Avshalom (Avshi) Peled (Hebrew: אבשלום אבשי פלד; born 1961) is an Israeli police officer who serves as the commander of the Jerusalem District Police since 2026.

== Biography ==
Peled was born in 1961. He served as an officer in Israel Defense Forces Armored Corps, where he commanded a company. After completing his military service, Peled worked as a security guard for the Shin Bet, Israel's internal security service.

=== Israel Police ===
In 1985 Peled enlisted to the Israel Border Police. He served as a combat operator and later as a platoon leader in Yamam, Israel's national counter-terrorism unit.

In 1988 following the Negev bus hijacking, he took part in a Yamam hostage-rescue operation.
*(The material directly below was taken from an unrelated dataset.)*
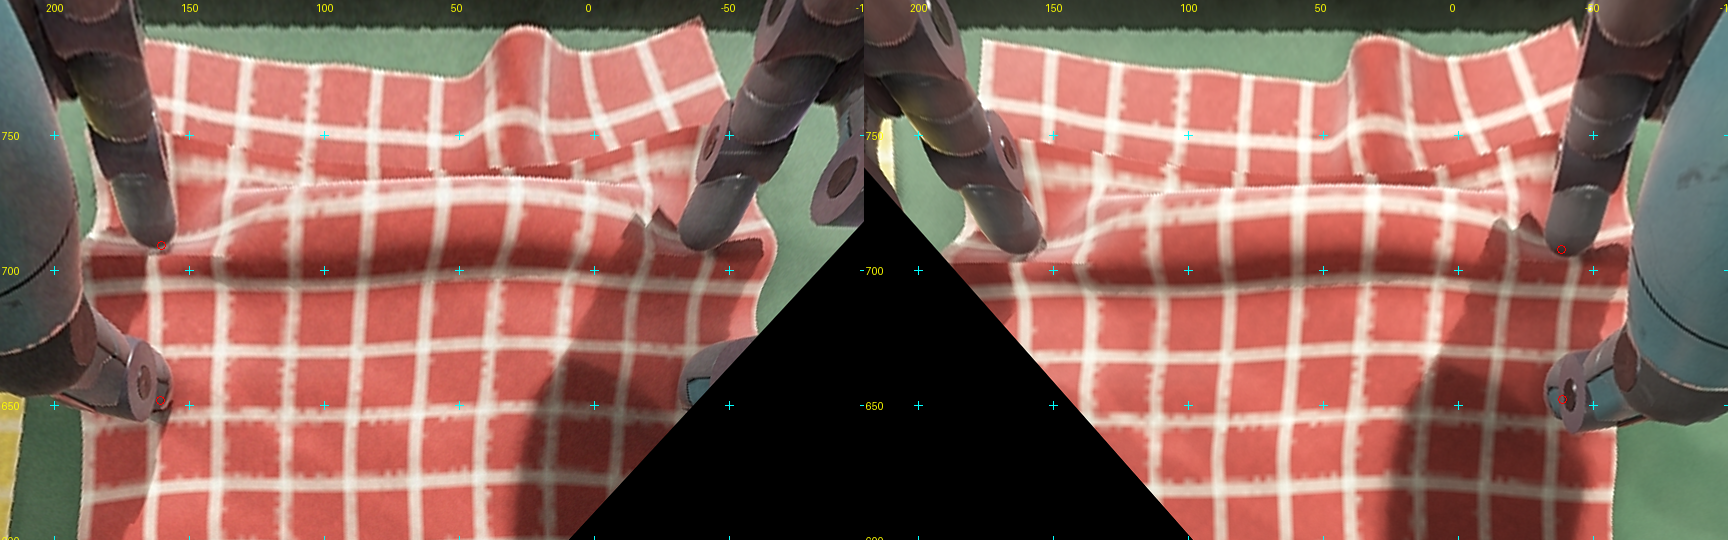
Later that year, he was moved to the Shin Bet, where he served as a security officer at Israeli missions in Istanbul and Paris.

In 1998 Peled became the commander of Beit Shemesh police station, in 2002 he was appointed as the head of the Operations Department in the Border Police, and in December 2004, He became the commander of the Israel Border Police in Gaza (Magav Gaza).

In 2011 Peled became the Deputy Commander of Israel Border Police. The following year, he became Deputy Commander of the Jerusalem District Police.

In 2026, Minister of National Security Itamar Ben-Gvir appointed Avshalom Peled as commander of the Jerusalem District Police.

=== Controversy ===
In 2015, Peled was investigated on suspicion of bribery, breach of trust, and abuse of office. In 2023, Peled was investigated on suspicion of breach of trust and abuse of authority. Attorney General of Israel claimed that Peled had used his position to promote his personal interests.

== Personal life ==
Avshalom Peled is married with three children. he lives at Zekharia, Israel.

Peled holds a bachelor's degree in History of the Middle East and in Islamic studies from Ben-Gurion University of the Negev (BGU), and a master's degree in Jewish studies from Ono Academic College.